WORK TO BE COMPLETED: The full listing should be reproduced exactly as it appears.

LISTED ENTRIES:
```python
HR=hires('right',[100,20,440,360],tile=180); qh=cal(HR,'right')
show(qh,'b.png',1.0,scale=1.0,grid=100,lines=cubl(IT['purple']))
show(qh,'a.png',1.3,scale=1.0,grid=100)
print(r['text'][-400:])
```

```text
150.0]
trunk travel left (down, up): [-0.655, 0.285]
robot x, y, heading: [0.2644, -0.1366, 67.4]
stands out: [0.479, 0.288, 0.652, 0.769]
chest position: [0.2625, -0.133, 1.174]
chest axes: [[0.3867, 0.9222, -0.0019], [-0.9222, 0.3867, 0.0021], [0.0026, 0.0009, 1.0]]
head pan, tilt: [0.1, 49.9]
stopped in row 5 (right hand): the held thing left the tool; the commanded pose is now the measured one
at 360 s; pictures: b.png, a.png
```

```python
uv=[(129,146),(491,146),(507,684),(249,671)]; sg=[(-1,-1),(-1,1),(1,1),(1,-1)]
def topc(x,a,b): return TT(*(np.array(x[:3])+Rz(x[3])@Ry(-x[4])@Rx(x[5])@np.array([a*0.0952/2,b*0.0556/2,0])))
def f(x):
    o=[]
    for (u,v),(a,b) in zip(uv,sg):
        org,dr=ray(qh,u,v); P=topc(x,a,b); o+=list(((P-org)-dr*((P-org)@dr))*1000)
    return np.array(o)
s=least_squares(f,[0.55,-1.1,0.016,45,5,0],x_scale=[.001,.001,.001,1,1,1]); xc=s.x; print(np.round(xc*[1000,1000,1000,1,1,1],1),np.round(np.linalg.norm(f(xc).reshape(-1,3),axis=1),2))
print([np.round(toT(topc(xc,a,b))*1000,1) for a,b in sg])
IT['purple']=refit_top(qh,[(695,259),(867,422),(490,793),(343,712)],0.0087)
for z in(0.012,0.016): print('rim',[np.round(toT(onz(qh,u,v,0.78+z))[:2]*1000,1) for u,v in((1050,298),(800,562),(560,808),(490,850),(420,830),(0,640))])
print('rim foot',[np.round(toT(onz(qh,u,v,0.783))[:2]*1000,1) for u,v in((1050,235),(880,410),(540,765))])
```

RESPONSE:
```python
HR=hires('right',[100,20,440,360],tile=180); qh=cal(HR,'right')
show(qh,'b.png',1.0,scale=1.0,grid=100,lines=cubl(IT['purple']))
show(qh,'a.png',1.3,scale=1.0,grid=100)
print(r['text'][-400:])
```

```text
150.0]
trunk travel left (down, up): [-0.655, 0.285]
robot x, y, heading: [0.2644, -0.1366, 67.4]
stands out: [0.479, 0.288, 0.652, 0.769]
chest position: [0.2625, -0.133, 1.174]
chest axes: [[0.3867, 0.9222, -0.0019], [-0.9222, 0.3867, 0.0021], [0.0026, 0.0009, 1.0]]
head pan, tilt: [0.1, 49.9]
stopped in row 5 (right hand): the held thing left the tool; the commanded pose is now the measured one
at 360 s; pictures: b.png, a.png
```

```python
uv=[(129,146),(491,146),(507,684),(249,671)]; sg=[(-1,-1),(-1,1),(1,1),(1,-1)]
def topc(x,a,b): return TT(*(np.array(x[:3])+Rz(x[3])@Ry(-x[4])@Rx(x[5])@np.array([a*0.0952/2,b*0.0556/2,0])))
def f(x):
    o=[]
    for (u,v),(a,b) in zip(uv,sg):
        org,dr=ray(qh,u,v); P=topc(x,a,b); o+=list(((P-org)-dr*((P-org)@dr))*1000)
    return np.array(o)
s=least_squares(f,[0.55,-1.1,0.016,45,5,0],x_scale=[.001,.001,.001,1,1,1]); xc=s.x; print(np.round(xc*[1000,1000,1000,1,1,1],1),np.round(np.linalg.norm(f(xc).reshape(-1,3),axis=1),2))
print([np.round(toT(topc(xc,a,b))*1000,1) for a,b in sg])
IT['purple']=refit_top(qh,[(695,259),(867,422),(490,793),(343,712)],0.0087)
for z in(0.012,0.016): print('rim',[np.round(toT(onz(qh,u,v,0.78+z))[:2]*1000,1) for u,v in((1050,298),(800,562),(560,808),(490,850),(420,830),(0,640))])
print('rim foot',[np.round(toT(onz(qh,u,v,0.783))[:2]*1000,1) for u,v in((1050,235),(880,410),(540,765))])
```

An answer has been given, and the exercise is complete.